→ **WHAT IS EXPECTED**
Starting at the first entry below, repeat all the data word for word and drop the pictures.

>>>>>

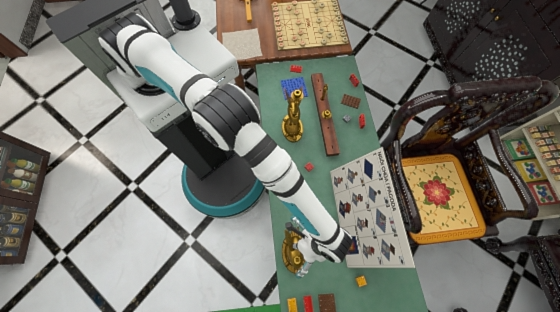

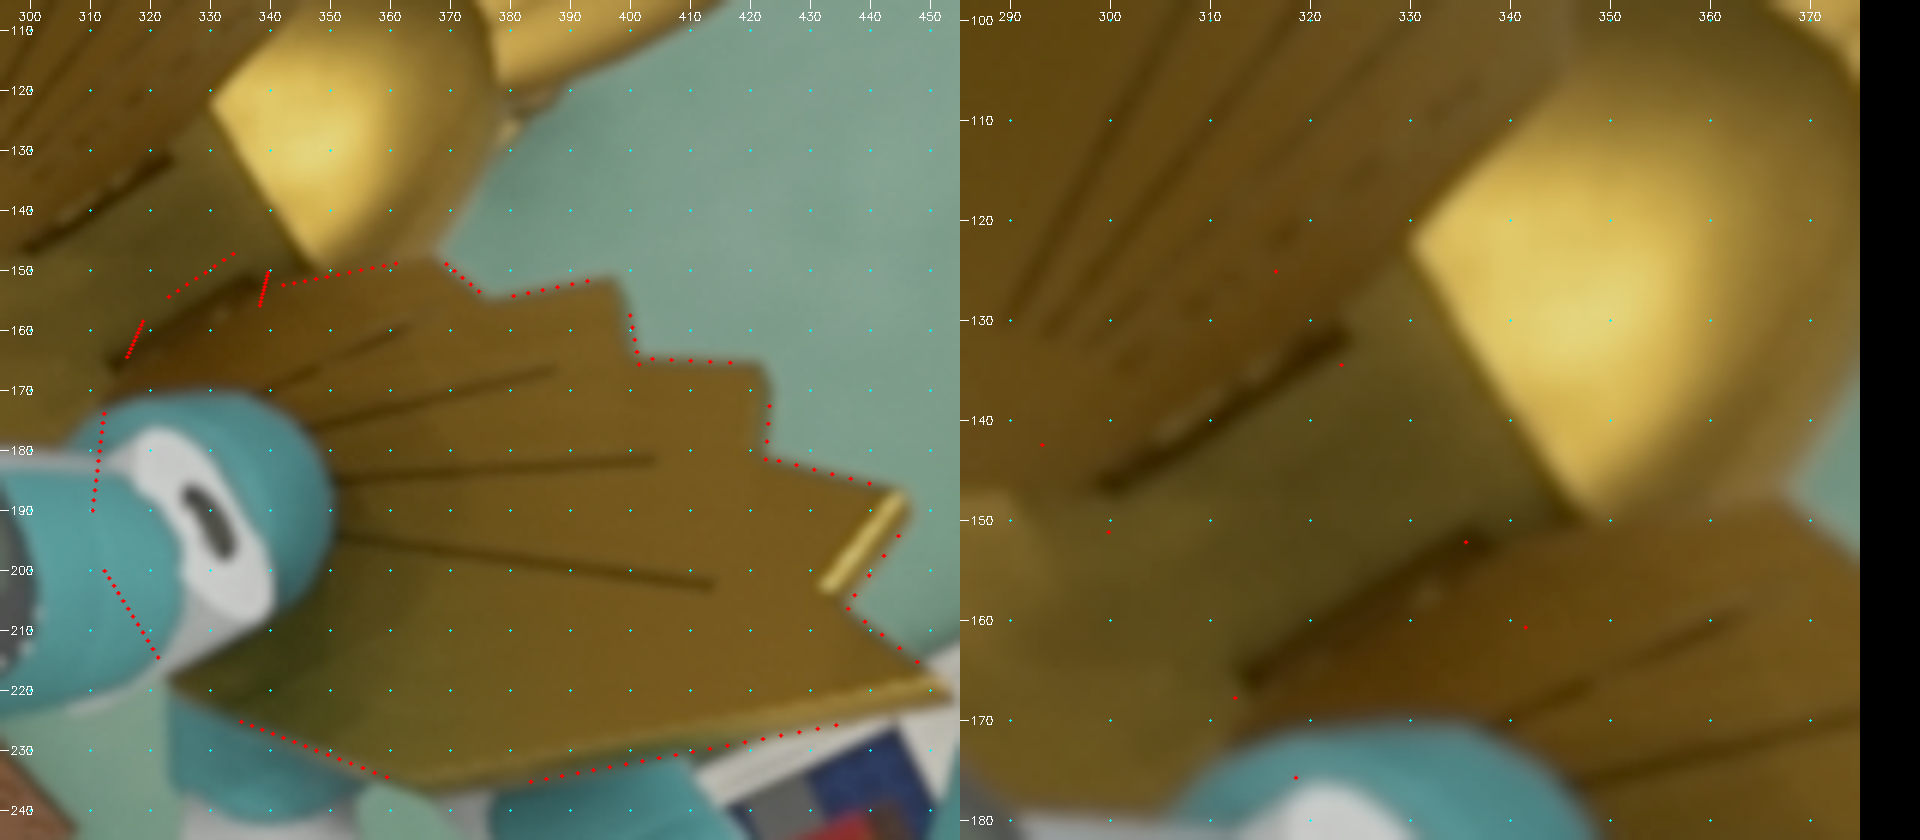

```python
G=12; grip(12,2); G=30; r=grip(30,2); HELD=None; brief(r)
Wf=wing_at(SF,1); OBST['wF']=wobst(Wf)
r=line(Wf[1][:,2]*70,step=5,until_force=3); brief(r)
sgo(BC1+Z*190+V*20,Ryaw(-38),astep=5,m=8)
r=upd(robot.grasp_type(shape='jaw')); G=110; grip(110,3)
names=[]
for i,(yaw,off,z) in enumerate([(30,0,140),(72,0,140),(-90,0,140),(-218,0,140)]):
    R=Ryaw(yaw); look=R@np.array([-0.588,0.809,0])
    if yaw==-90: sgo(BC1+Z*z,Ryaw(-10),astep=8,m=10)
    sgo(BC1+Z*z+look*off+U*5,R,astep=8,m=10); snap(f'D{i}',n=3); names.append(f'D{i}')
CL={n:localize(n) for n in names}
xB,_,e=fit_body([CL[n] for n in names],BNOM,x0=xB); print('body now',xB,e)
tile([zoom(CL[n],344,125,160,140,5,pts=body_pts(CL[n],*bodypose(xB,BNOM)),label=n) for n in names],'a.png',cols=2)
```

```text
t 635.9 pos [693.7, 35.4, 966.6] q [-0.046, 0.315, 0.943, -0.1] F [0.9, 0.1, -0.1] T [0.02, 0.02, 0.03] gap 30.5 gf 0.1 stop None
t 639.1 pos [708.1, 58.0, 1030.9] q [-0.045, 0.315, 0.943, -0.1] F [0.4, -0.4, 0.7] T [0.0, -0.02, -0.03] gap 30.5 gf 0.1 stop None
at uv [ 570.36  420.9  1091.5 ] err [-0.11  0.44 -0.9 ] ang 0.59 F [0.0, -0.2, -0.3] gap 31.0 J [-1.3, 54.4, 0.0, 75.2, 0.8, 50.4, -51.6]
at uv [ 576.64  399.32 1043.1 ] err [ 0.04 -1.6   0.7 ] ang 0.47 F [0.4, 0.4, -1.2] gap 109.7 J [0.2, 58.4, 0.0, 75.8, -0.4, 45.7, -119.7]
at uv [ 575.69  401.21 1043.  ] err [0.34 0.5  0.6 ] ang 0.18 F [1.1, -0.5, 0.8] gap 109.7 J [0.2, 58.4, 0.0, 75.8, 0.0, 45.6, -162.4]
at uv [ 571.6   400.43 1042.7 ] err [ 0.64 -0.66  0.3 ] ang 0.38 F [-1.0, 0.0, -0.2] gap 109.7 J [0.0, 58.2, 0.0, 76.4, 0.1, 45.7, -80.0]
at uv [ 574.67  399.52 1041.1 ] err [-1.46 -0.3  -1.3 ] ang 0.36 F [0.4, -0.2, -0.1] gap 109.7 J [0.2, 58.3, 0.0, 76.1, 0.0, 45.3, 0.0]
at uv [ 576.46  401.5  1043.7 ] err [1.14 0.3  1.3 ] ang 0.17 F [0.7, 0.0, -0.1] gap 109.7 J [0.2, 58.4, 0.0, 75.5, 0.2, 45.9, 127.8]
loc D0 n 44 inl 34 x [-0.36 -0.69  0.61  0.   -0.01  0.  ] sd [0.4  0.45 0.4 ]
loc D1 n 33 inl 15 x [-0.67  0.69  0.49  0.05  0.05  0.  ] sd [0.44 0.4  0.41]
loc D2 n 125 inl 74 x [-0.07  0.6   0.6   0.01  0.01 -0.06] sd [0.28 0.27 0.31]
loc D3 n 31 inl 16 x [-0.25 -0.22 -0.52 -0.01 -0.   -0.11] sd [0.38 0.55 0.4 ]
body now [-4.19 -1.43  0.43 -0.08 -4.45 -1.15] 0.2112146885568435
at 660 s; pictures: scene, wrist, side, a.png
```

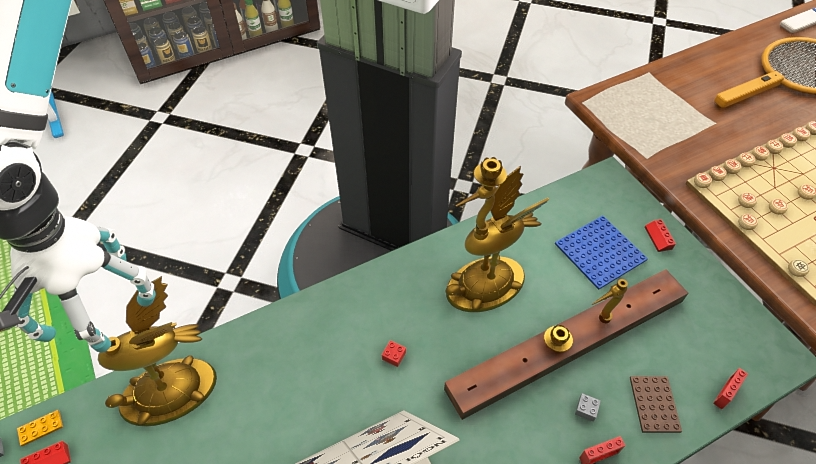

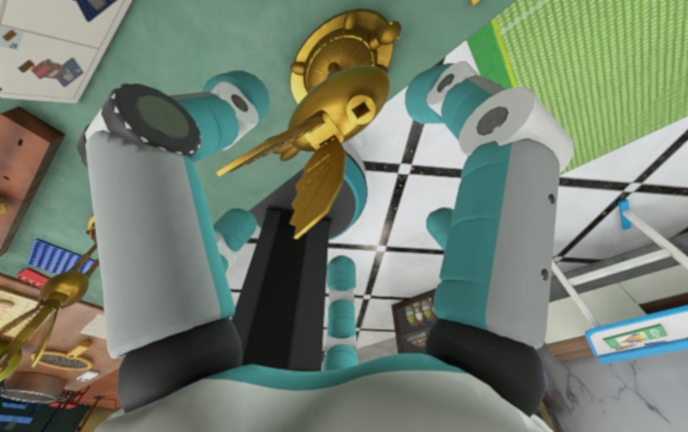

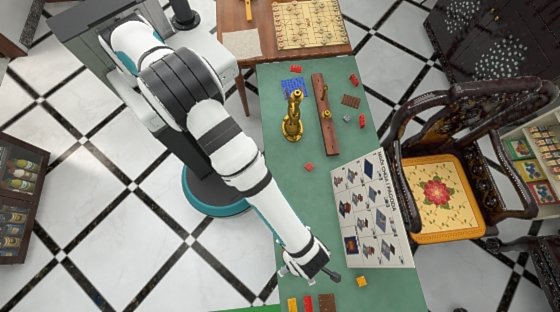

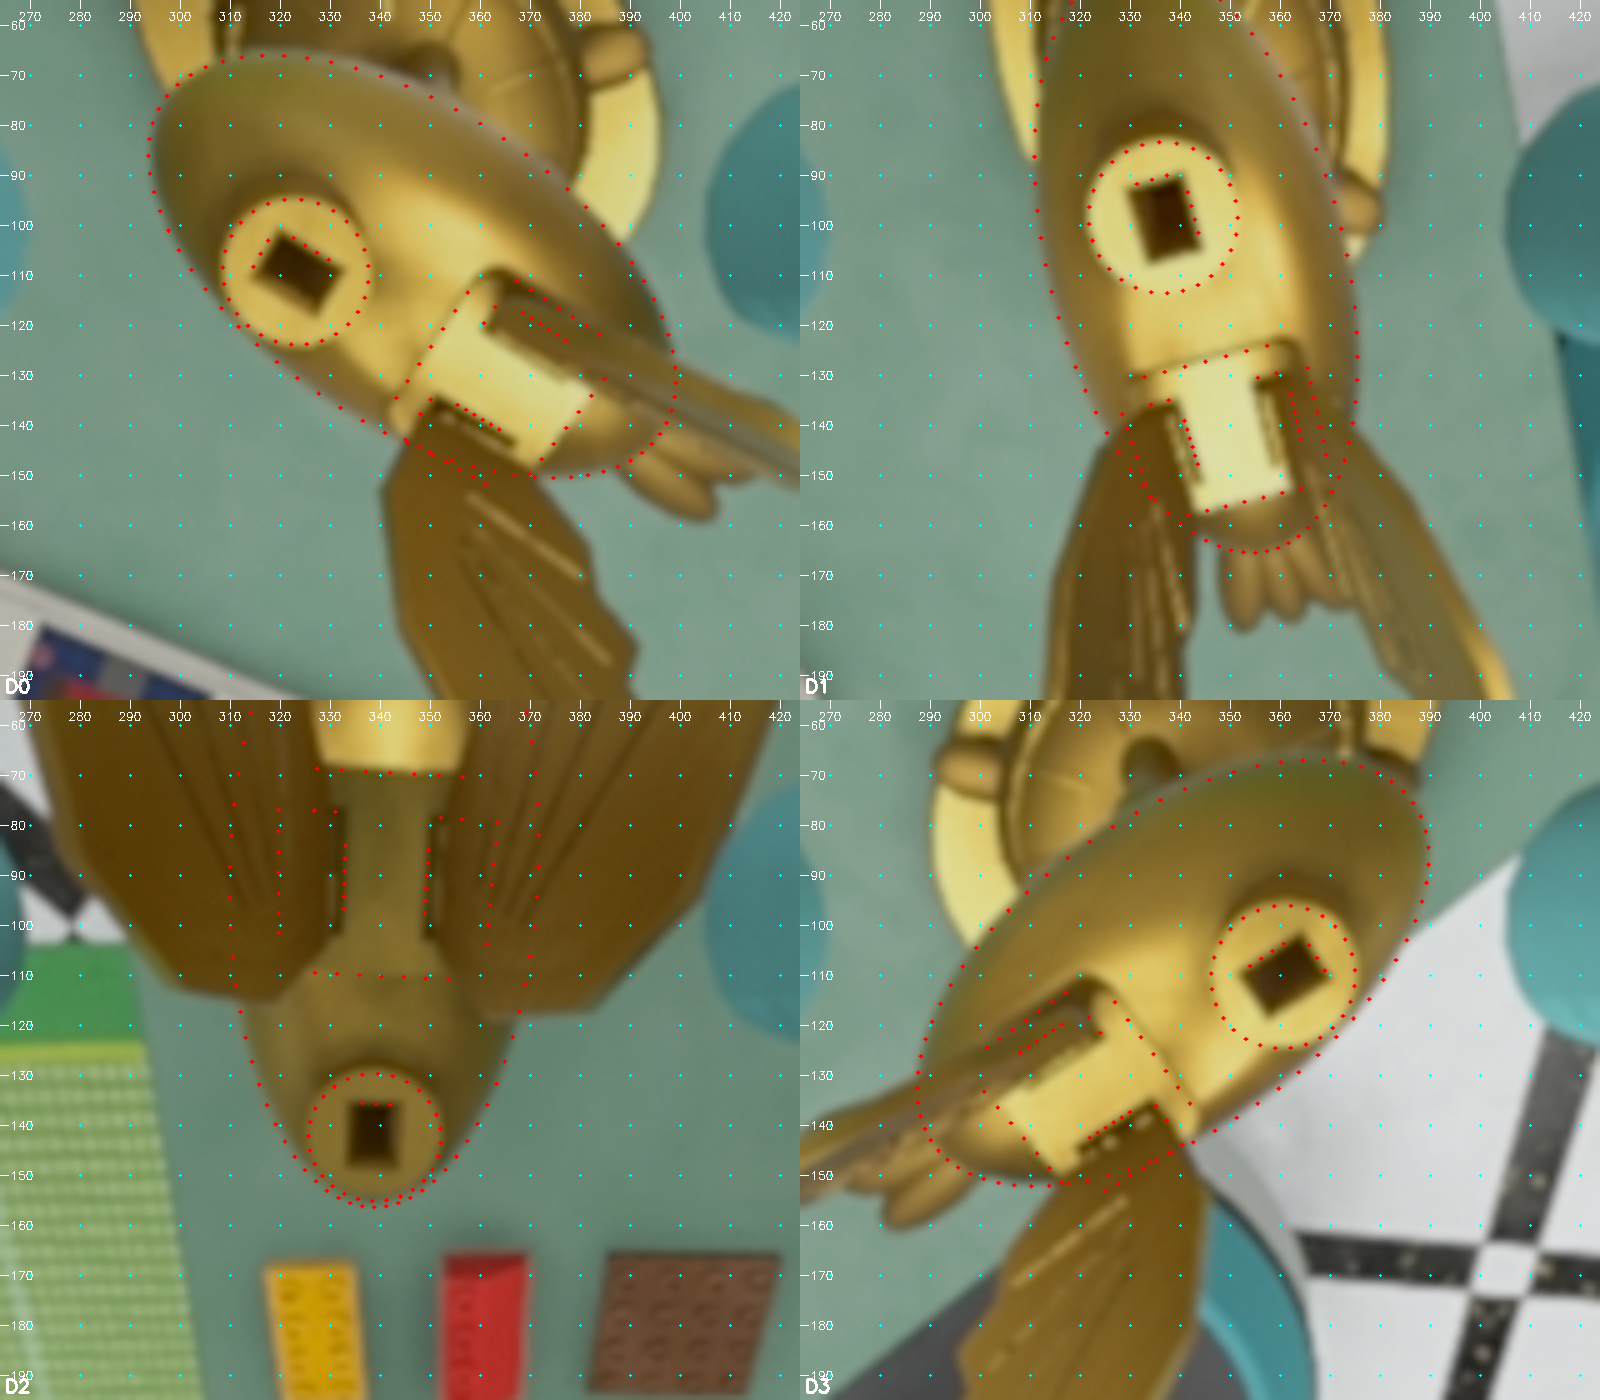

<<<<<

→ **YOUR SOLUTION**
```python
G=12; grip(12,2); G=30; r=grip(30,2); HELD=None; brief(r)
Wf=wing_at(SF,1); OBST['wF']=wobst(Wf)
r=line(Wf[1][:,2]*70,step=5,until_force=3); brief(r)
sgo(BC1+Z*190+V*20,Ryaw(-38),astep=5,m=8)
r=upd(robot.grasp_type(shape='jaw')); G=110; grip(110,3)
names=[]
for i,(yaw,off,z) in enumerate([(30,0,140),(72,0,140),(-90,0,140),(-218,0,140)]):
    R=Ryaw(yaw); look=R@np.array([-0.588,0.809,0])
    if yaw==-90: sgo(BC1+Z*z,Ryaw(-10),astep=8,m=10)
    sgo(BC1+Z*z+look*off+U*5,R,astep=8,m=10); snap(f'D{i}',n=3); names.append(f'D{i}')
CL={n:localize(n) for n in names}
xB,_,e=fit_body([CL[n] for n in names],BNOM,x0=xB); print('body now',xB,e)
tile([zoom(CL[n],344,125,160,140,5,pts=body_pts(CL[n],*bodypose(xB,BNOM)),label=n) for n in names],'a.png',cols=2)
```

```text
t 635.9 pos [693.7, 35.4, 966.6] q [-0.046, 0.315, 0.943, -0.1] F [0.9, 0.1, -0.1] T [0.02, 0.02, 0.03] gap 30.5 gf 0.1 stop None
t 639.1 pos [708.1, 58.0, 1030.9] q [-0.045, 0.315, 0.943, -0.1] F [0.4, -0.4, 0.7] T [0.0, -0.02, -0.03] gap 30.5 gf 0.1 stop None
at uv [ 570.36  420.9  1091.5 ] err [-0.11  0.44 -0.9 ] ang 0.59 F [0.0, -0.2, -0.3] gap 31.0 J [-1.3, 54.4, 0.0, 75.2, 0.8, 50.4, -51.6]
at uv [ 576.64  399.32 1043.1 ] err [ 0.04 -1.6   0.7 ] ang 0.47 F [0.4, 0.4, -1.2] gap 109.7 J [0.2, 58.4, 0.0, 75.8, -0.4, 45.7, -119.7]
at uv [ 575.69  401.21 1043.  ] err [0.34 0.5  0.6 ] ang 0.18 F [1.1, -0.5, 0.8] gap 109.7 J [0.2, 58.4, 0.0, 75.8, 0.0, 45.6, -162.4]
at uv [ 571.6   400.43 1042.7 ] err [ 0.64 -0.66  0.3 ] ang 0.38 F [-1.0, 0.0, -0.2] gap 109.7 J [0.0, 58.2, 0.0, 76.4, 0.1, 45.7, -80.0]
at uv [ 574.67  399.52 1041.1 ] err [-1.46 -0.3  -1.3 ] ang 0.36 F [0.4, -0.2, -0.1] gap 109.7 J [0.2, 58.3, 0.0, 76.1, 0.0, 45.3, 0.0]
at uv [ 576.46  401.5  1043.7 ] err [1.14 0.3  1.3 ] ang 0.17 F [0.7, 0.0, -0.1] gap 109.7 J [0.2, 58.4, 0.0, 75.5, 0.2, 45.9, 127.8]
loc D0 n 44 inl 34 x [-0.36 -0.69  0.61  0.   -0.01  0.  ] sd [0.4  0.45 0.4 ]
loc D1 n 33 inl 15 x [-0.67  0.69  0.49  0.05  0.05  0.  ] sd [0.44 0.4  0.41]
loc D2 n 125 inl 74 x [-0.07  0.6   0.6   0.01  0.01 -0.06] sd [0.28 0.27 0.31]
loc D3 n 31 inl 16 x [-0.25 -0.22 -0.52 -0.01 -0.   -0.11] sd [0.38 0.55 0.4 ]
body now [-4.19 -1.43  0.43 -0.08 -4.45 -1.15] 0.2112146885568435
at 660 s; pictures: scene, wrist, side, a.png
```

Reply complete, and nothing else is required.